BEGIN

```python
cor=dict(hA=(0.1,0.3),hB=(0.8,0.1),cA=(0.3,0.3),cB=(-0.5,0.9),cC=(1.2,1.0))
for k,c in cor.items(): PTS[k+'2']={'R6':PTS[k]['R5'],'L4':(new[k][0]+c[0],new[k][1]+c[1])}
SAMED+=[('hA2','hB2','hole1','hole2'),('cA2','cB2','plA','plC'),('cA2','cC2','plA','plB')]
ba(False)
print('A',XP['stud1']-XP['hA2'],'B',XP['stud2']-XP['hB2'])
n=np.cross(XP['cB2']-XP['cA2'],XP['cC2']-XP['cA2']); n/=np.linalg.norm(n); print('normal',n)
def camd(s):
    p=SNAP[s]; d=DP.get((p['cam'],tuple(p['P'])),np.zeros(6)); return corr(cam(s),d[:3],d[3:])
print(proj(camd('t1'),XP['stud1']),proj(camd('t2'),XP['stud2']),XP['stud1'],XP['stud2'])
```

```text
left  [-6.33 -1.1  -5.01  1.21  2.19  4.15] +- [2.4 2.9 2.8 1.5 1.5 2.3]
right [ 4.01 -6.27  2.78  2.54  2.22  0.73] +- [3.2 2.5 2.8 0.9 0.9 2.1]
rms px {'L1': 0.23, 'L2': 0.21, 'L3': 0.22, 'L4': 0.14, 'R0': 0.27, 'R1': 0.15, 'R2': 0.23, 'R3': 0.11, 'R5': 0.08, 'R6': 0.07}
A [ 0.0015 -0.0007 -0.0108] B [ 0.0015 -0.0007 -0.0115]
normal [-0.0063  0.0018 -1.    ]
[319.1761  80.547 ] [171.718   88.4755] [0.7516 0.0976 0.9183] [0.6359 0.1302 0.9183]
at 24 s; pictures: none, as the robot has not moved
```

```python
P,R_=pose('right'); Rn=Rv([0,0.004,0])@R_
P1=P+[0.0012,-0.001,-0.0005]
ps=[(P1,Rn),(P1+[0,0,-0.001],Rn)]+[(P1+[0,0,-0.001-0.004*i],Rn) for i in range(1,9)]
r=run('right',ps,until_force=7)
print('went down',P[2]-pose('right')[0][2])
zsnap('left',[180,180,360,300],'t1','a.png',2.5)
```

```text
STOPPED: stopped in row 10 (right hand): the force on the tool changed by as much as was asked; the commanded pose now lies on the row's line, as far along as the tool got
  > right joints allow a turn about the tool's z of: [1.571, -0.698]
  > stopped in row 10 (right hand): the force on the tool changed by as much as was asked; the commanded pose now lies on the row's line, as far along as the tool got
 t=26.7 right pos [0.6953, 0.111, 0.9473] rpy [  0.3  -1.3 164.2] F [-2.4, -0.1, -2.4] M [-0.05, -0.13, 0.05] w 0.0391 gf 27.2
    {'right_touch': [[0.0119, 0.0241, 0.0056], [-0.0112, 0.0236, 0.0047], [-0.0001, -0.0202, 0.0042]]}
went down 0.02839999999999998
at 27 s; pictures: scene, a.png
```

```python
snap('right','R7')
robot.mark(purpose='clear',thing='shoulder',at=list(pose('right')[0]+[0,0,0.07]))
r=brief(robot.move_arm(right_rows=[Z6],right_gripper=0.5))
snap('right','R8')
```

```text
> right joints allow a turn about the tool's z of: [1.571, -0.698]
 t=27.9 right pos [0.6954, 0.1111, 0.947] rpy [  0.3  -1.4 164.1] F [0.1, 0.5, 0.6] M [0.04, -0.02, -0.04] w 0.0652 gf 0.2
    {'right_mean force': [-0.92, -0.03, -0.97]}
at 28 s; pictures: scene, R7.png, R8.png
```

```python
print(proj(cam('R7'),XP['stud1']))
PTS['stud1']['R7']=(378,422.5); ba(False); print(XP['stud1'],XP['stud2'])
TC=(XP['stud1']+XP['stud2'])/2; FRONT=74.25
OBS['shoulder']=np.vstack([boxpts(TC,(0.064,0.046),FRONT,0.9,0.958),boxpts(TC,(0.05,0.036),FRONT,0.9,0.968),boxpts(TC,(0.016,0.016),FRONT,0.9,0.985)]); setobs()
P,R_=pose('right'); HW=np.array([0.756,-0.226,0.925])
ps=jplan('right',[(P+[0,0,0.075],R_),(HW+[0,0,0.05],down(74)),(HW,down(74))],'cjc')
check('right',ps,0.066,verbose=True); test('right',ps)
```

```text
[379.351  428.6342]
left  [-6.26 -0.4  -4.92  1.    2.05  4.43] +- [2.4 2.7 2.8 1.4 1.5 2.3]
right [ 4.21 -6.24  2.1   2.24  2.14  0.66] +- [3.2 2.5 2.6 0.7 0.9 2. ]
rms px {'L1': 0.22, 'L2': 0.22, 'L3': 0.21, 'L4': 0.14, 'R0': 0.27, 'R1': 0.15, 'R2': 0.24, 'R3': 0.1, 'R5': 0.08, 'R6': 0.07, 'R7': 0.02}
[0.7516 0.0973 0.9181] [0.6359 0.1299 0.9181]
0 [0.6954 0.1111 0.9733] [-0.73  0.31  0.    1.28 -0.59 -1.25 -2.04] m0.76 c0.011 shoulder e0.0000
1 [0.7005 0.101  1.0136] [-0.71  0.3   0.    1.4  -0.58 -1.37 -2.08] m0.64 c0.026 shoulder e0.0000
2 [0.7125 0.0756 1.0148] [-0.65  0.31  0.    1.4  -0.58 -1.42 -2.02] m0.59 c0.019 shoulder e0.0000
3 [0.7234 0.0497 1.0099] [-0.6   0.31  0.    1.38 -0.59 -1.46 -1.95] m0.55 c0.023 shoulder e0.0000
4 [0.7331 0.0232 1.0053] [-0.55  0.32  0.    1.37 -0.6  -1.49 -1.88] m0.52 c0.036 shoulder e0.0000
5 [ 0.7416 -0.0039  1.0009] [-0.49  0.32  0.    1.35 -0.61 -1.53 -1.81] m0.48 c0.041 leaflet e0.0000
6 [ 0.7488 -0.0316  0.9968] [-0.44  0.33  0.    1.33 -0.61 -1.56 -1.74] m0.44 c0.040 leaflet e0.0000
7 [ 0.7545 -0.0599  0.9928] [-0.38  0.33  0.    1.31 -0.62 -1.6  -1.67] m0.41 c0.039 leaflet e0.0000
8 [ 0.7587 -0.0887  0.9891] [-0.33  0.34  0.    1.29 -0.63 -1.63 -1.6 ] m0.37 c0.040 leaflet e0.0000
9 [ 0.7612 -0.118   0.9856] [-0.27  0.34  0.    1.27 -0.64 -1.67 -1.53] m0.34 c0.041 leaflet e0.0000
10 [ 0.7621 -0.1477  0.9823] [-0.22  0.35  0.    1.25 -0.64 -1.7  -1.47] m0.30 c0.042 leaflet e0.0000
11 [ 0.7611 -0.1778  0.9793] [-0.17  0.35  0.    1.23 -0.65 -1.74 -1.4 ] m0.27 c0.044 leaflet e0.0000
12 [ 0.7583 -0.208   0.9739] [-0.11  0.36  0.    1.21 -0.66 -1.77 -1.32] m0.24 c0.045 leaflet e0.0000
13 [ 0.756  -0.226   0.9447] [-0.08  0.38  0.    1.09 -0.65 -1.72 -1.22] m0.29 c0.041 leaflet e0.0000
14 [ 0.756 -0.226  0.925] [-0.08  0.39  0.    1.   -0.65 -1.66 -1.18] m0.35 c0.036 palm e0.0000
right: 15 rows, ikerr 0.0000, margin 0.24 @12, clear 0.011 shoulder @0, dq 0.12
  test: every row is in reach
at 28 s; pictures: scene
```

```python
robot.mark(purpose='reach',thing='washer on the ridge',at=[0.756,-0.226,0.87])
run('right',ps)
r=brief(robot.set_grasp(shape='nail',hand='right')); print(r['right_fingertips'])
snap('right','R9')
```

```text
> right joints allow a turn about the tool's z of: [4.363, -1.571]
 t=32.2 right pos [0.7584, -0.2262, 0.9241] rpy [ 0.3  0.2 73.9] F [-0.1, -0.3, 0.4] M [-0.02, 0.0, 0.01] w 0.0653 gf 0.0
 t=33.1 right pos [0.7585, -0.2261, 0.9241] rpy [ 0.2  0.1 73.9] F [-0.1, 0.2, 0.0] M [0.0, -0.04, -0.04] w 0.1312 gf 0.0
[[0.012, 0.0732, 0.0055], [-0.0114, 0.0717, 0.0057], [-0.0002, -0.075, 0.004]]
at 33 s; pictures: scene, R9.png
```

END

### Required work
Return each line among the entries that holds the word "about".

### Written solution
  > right joints allow a turn about the tool's z of: [1.571, -0.698]
> right joints allow a turn about the tool's z of: [1.571, -0.698]
> right joints allow a turn about the tool's z of: [4.363, -1.571]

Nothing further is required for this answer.